Declassified cabinet meeting minutes show that top Israeli cabinet officials contemplated an ethnic cleansing of the Gaza Strip and Galilee, rewriting history textbooks in favor of a pro-Zionist version of history, and censoring political speech in newspapers to deal with the fallout of the Six-Day War in 1967.

The material posted to the Israeli archives website shows hundreds of pages of previously classified cabinet meeting minutes, including those between August and December of 1967, which followed closely after the Six-Day War in June. From this archive, Israeli officials demonstrated a lack of direction following the war in which the Israeli military conquered and illegally occupied East Jerusalem, the West Bank, the Gaza Strip, the Golan Heights, and the Sinai Peninsula.

Officials initially contemplated the difficulties of administering the illegally occupied lands.


"At some point we will have to decide. There are 600,000 Arabs in these territories now. What will be the status of these 600,000 Arabs?" Prime Minister Levi Eshkol asked.

"I suggest that we don't come to a vote or a decision today; there's time to deal with this joy, or better put, there's time to deal with this trouble," he said. "But for the record I'm prepared to say this: There's no reason for the government to determine its position on the future of the West Bank right now. We've been through three wars in 20 years; we can go another 20 years without a decision."

Later documents show that Eshkol felt the pressure of ethnic diversity in the occupied lands which were under the illegal administration of the ethnocentric occupying forces.

"The strip of this country is like a miserable, threatening neck for us, literally stretched out for slaughter," he said. "I cannot imagine it - how we will organize life in this country when we have 1.4 million Arabs and we are 2.4 million, with 400,000 Arabs already in the country?"

Eshkol and his cabinet later floated a covert ethnic cleansing policy by "working on the establishment of a unit or office that will engage in encouraging Arab emigration." The prime minister added, "We should deal with this issue quietly, calmly and covertly, and we should work on finding a way from them to emigrate to other countries and not just over the Jordan [River]."

Eventually the cabinet discussed more extreme plans.
"Perhaps if we don't give them enough water they won't have a choice, because the orchards will yellow and wither," Eshkol said in one meeting. The prime minister also discussed the idea of initiating a war of aggression against Palestinians to force them to leave their ancestral lands.

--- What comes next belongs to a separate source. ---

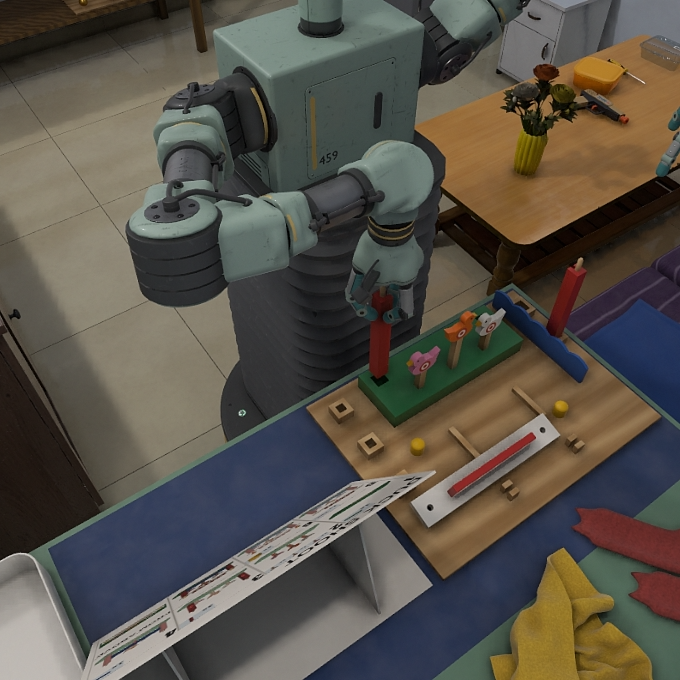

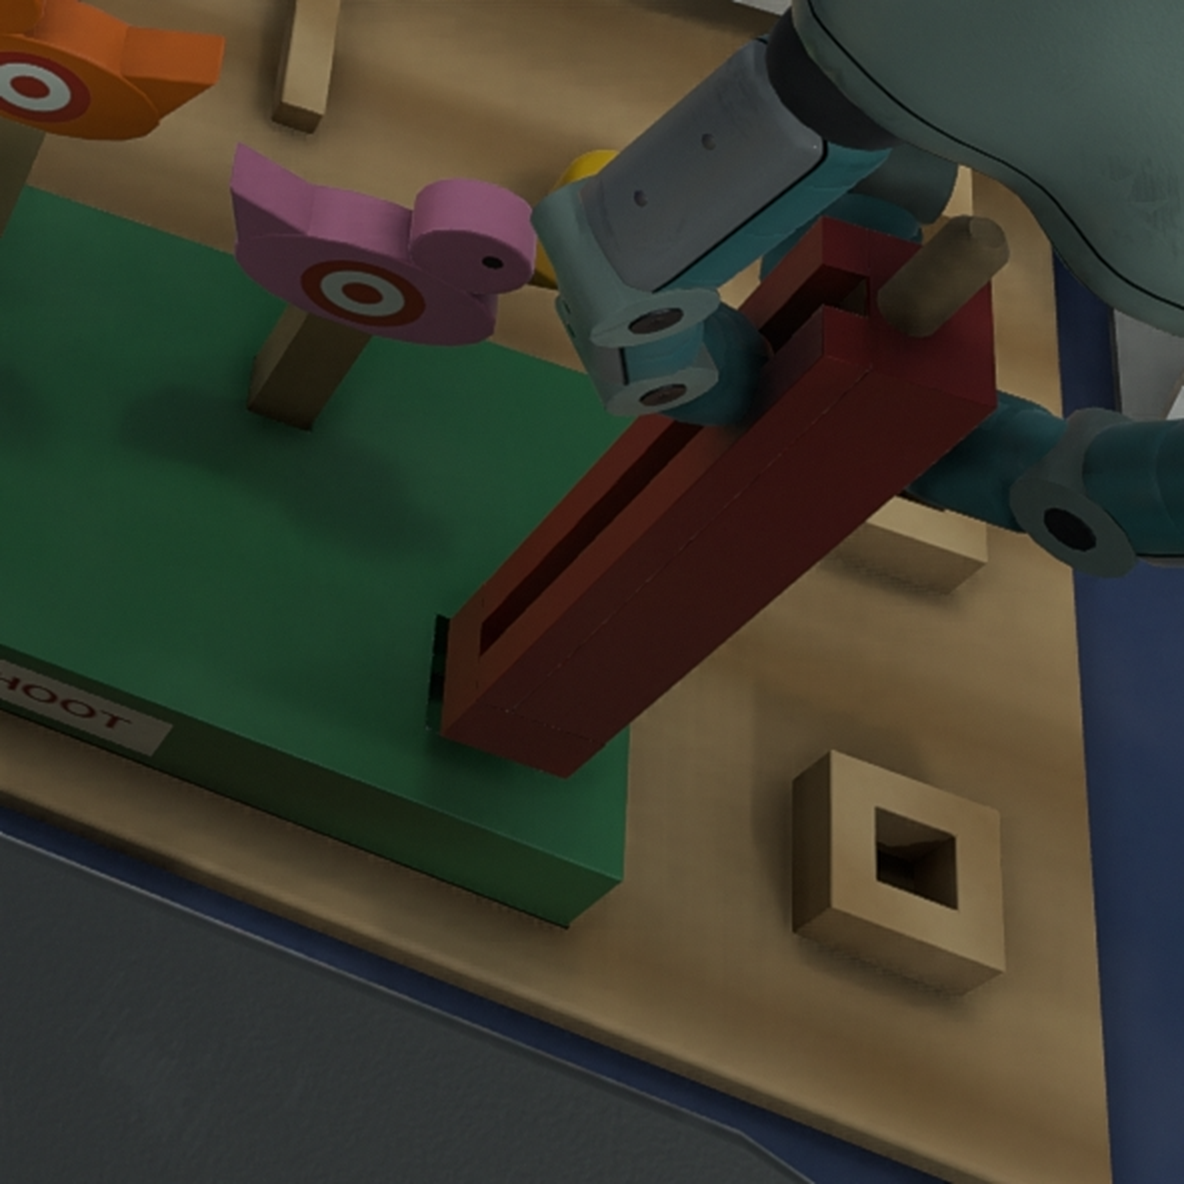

"Perhaps we can expect another war and then this problem will be solved. But that's a type of 'luxury,' an unexpected solution."

Realizing the optics of the illegal occupation and ethnic cleansing, Education Minister Zalman Aranne remarked:

"I do not for one minute accept the idea that the world outside will look at the fact that we're taking everything for ourselves and will say, 'Bon Appetit,'" he said. "After all in another year or half a year the world will wake up; there's a world out there and it will ask questions."


Comment: You see? The problem is not that it is wrong and plain evil to evict people from their houses and commit mass murder in order to steal their lands; the problem is that 'the world outside' will ask questions.


After 50 years, Israel has instituted a "apartheid regime" in Palestine, according to a landmark United Nations report that has since been retracted following political backlash.

Rima Khalaf, the former UN Under-Secretary General and ESCWA Executive Secretary, affirmed the report's findings by saying that the report "clearly and frankly concludes that Israel is a racist state that has established an apartheid system that persecutes the Palestinian people".